17:45 - 20:00
Friday-Panel
Chair/s:
Janina Beiser-McGrath
Discussant/s:
Torun Dewan
Meeting Room F

Christine Sylvester, Julia Maynard
The Spurious Relationship between Party Leader Resignations and their Votes

Janina Beiser-McGrath, Anja Osei
Can I stay or must I go? Cabinet replacement in Africa

Despina Alexiadou
Cabinet reshuffles: how bad are they for expertise and policy?

Ebru Ece Özbey
Populist Contagion in the House of Commons: A Comparative Study of PMQs from Blair to May

Maria Thürk, Heike Klüver
The electoral implications of minority cabinets
Can I stay or must I go? Cabinet replacement in Africa
Janina Beiser-McGrath 1, Anja Osei 2
1 Royal Holloway, University of London
2 University of Konstanz

In African states, there is a lot of fluctuation in cabinets. Large structural changes such as leader changes or changes in ethnic representation only explain a fraction of those. Why do leaders decide to replace ministers so frequently?

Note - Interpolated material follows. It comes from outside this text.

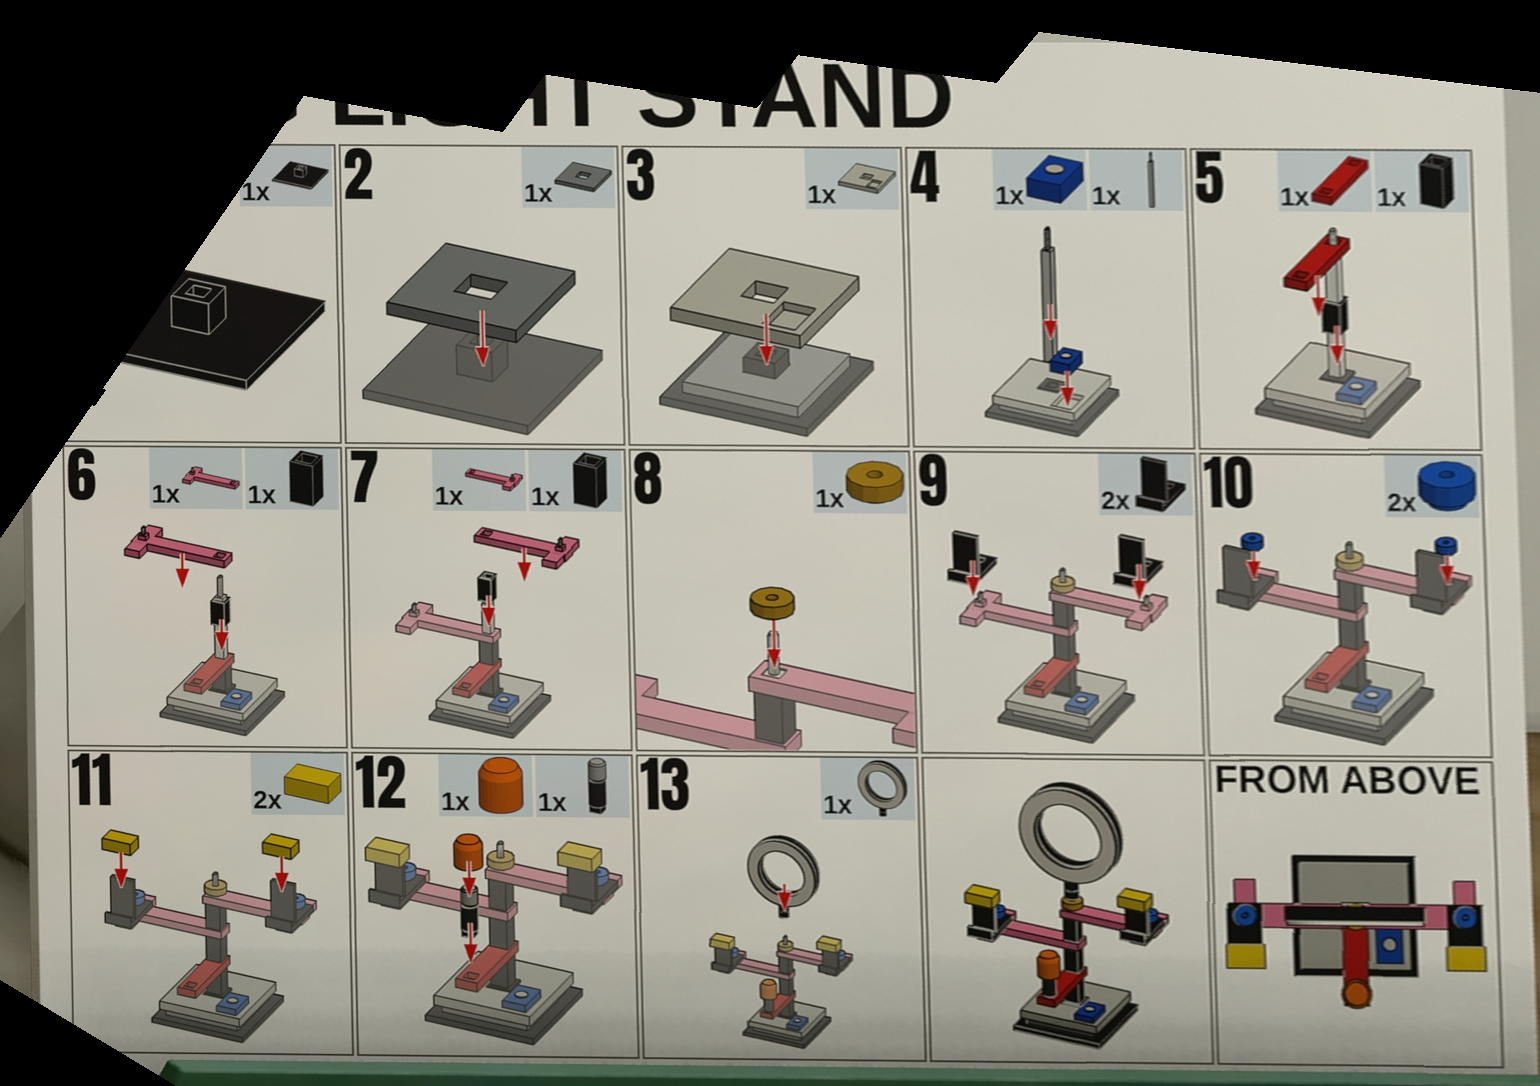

The literature on authoritarian regimes assumes that autocratic leaders need to strategically balance their ruling coalitions. African leaders use cabinet placement to co-opt potential rivals. We argue that once new threats emerge, leaders need to decide which of the current ministers are least important for regime survival and can be replaced. We test whether ministers from overrepresented ethnic groups, ministers that serve only since a short time and women are most likely to be considered replaceable to make space for the co-optation of new potential rivals. To do so, we use monthly data on cabinet composition in 23 African countries between 1996 and 2017.